While she said that people like her may not have experienced the traumatic violence of their relatives, there was nonetheless a loss of identity having not grown up knowing indigenous culture.

That was another concern for the TRC. Because so many survivors lack parenting skills and sometimes pass that down through generations, the TRC says, aboriginal children are still being placed in child welfare agencies that are underfunded and lack cultural suitability. One of the calls to action on child welfare is to provide adequate resources to enable aboriginal communities and child welfare organizations to keep indigenous families together where it is safe to do so and to keep children in culturally appropriate environments.

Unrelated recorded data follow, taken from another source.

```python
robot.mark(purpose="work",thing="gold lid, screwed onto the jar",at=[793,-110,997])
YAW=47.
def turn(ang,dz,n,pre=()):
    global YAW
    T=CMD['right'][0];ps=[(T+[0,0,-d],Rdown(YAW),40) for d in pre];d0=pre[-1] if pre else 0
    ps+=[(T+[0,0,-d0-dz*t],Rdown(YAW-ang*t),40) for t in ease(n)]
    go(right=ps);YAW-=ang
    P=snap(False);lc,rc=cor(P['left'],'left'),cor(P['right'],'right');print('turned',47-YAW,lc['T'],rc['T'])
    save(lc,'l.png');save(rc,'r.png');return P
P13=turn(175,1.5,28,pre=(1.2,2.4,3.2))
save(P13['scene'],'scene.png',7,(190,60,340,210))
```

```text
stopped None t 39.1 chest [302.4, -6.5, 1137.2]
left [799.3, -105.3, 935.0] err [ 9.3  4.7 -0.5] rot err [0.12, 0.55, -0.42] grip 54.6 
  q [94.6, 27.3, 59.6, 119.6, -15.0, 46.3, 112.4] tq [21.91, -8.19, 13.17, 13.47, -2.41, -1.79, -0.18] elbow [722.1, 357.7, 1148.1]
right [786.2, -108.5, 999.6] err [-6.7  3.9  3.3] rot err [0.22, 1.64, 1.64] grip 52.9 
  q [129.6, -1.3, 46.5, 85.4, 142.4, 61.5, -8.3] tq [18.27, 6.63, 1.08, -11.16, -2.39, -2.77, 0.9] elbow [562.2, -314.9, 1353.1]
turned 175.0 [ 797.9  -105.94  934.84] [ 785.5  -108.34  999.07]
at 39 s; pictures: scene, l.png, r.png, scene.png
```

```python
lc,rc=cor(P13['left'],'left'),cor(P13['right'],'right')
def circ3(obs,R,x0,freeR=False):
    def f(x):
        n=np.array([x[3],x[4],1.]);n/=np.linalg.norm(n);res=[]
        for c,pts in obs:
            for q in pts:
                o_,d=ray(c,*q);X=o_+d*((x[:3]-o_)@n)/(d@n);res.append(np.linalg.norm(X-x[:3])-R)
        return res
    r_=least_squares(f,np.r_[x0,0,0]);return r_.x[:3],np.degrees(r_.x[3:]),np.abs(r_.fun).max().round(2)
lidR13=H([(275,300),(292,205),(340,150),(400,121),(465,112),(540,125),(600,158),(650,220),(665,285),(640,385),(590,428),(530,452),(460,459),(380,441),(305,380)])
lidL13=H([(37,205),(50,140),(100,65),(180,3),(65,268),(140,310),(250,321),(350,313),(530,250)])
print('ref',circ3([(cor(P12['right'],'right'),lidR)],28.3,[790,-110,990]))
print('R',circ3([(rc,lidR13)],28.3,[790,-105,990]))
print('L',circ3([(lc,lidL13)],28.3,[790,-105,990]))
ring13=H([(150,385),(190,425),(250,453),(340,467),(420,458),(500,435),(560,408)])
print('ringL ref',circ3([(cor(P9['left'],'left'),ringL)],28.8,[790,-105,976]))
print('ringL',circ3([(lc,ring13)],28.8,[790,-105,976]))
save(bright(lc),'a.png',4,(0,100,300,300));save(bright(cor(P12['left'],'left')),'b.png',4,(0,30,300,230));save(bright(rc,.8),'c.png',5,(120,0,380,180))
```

The TRC says the report exists to help all Canadians better understand what happened as well as to help indigenous people be proud of their culture.

Frances Whiskeychan from James Bay, in northern Quebec, went to Ottawa with her husband — also a residential school survivor — to hear the presentation of the final report. She was sent to a residential school at the age of 6. She suffered abuse there that is still very hard for her to talk about. She said she turned to drugs and alcohol for a long time.

Spouses and residential school survivors Frances Whiskeychan and Patrick Joseph Etherington attended the release of the final report of Truth and Reconciliation Commission.
Nina Devries for Al Jazeera America

“You didn’t want to think about it, didn’t want to go through it and face it, so you end up drowning it out,” she said.

Whiskeychan, too, said she lost parenting skills. She didn’t know how to love her daughter at first and ended up neglecting her. She slowly realized she had to let go of her demons because it was destroying their relationship. She sought professional treatment and has been sober for 20 years. She now organizes community walks to raise awareness about residential schools and has a better relationship with her daughter.

Whiskeychan said hearing the final report was a lot to take in. She worried that people may still not fully understand because they haven’t gone through it. But she said the TRC report is at least a step in the right direction.

She said a stronger recognition of indigenous culture should be implemented across Canada. “It’s very important, for my grandkids,” she said. “I want them to have everything that we lost. That’s important to me.”

Willie Littlechild, another residential school survivor, is a TRC commissioner.

“Many times I was hearing my own story unravel in front of me,” he said. “When they talked about the physical, spiritual, sexual abuse, they were telling my story, and it was difficult at times.”

He noted that indigenous people around the world were subjected to similar programs, such as in Australia, where the government removed aboriginal children — known as the stolen generation — from their parents.

“The more children know about the residential legacy, the history, the more a change will come about,” said Littlechild. “Through children, by children and by having indigenous children learn about who they are, they grow up with sense of identity.”

Education, he added, is one the key components of the final report. Among its calls to action is mandating that K–12 schools include in their curricula instruction on residential schools, treaties and aboriginal peoples’ contributions to Canada. The report also calls on the government to provide the necessary funding to postsecondary institutions to educate teachers on how to incorporate indigenous knowledge and teaching methods in their classrooms.

Although emotions remain raw in the indigenous community, some survivors said they are hopeful that, after a long wait, positive change may finally become a reality.